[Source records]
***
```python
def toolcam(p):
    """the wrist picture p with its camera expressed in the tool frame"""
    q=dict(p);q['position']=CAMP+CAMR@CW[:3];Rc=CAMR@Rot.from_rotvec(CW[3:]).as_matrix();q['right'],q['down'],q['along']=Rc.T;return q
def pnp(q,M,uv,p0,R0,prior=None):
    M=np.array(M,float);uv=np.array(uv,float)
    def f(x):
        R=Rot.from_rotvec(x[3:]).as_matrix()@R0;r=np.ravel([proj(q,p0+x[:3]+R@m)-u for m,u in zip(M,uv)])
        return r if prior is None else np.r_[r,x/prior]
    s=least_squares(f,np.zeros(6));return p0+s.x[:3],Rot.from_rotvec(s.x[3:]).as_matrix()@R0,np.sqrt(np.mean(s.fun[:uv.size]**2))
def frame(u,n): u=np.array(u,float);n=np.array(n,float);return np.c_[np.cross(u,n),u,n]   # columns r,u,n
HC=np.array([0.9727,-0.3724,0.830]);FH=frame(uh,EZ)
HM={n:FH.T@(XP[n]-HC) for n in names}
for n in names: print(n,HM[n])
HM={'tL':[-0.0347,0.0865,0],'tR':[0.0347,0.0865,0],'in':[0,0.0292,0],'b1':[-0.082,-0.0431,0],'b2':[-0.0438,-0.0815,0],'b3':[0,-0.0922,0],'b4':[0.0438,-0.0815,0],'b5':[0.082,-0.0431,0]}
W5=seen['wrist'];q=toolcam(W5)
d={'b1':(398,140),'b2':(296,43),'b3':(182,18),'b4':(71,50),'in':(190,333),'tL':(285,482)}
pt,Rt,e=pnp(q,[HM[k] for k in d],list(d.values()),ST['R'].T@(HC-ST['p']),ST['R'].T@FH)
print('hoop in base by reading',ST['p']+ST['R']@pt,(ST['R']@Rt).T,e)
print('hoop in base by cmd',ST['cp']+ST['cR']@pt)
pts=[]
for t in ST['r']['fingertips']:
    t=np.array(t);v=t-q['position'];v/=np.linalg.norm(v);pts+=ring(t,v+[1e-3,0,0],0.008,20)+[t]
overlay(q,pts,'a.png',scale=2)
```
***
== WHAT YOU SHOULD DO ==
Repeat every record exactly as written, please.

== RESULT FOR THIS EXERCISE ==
```python
def toolcam(p):
    """the wrist picture p with its camera expressed in the tool frame"""
    q=dict(p);q['position']=CAMP+CAMR@CW[:3];Rc=CAMR@Rot.from_rotvec(CW[3:]).as_matrix();q['right'],q['down'],q['along']=Rc.T;return q
def pnp(q,M,uv,p0,R0,prior=None):
    M=np.array(M,float);uv=np.array(uv,float)
    def f(x):
        R=Rot.from_rotvec(x[3:]).as_matrix()@R0;r=np.ravel([proj(q,p0+x[:3]+R@m)-u for m,u in zip(M,uv)])
        return r if prior is None else np.r_[r,x/prior]
    s=least_squares(f,np.zeros(6));return p0+s.x[:3],Rot.from_rotvec(s.x[3:]).as_matrix()@R0,np.sqrt(np.mean(s.fun[:uv.size]**2))
def frame(u,n): u=np.array(u,float);n=np.array(n,float);return np.c_[np.cross(u,n),u,n]   # columns r,u,n
HC=np.array([0.9727,-0.3724,0.830]);FH=frame(uh,EZ)
HM={n:FH.T@(XP[n]-HC) for n in names}
for n in names: print(n,HM[n])
HM={'tL':[-0.0347,0.0865,0],'tR':[0.0347,0.0865,0],'in':[0,0.0292,0],'b1':[-0.082,-0.0431,0],'b2':[-0.0438,-0.0815,0],'b3':[0,-0.0922,0],'b4':[0.0438,-0.0815,0],'b5':[0.082,-0.0431,0]}
W5=seen['wrist'];q=toolcam(W5)
d={'b1':(398,140),'b2':(296,43),'b3':(182,18),'b4':(71,50),'in':(190,333),'tL':(285,482)}
pt,Rt,e=pnp(q,[HM[k] for k in d],list(d.values()),ST['R'].T@(HC-ST['p']),ST['R'].T@FH)
print('hoop in base by reading',ST['p']+ST['R']@pt,(ST['R']@Rt).T,e)
print('hoop in base by cmd',ST['cp']+ST['cR']@pt)
pts=[]
for t in ST['r']['fingertips']:
    t=np.array(t);v=t-q['position'];v/=np.linalg.norm(v);pts+=ring(t,v+[1e-3,0,0],0.008,20)+[t]
overlay(q,pts,'a.png',scale=2)
```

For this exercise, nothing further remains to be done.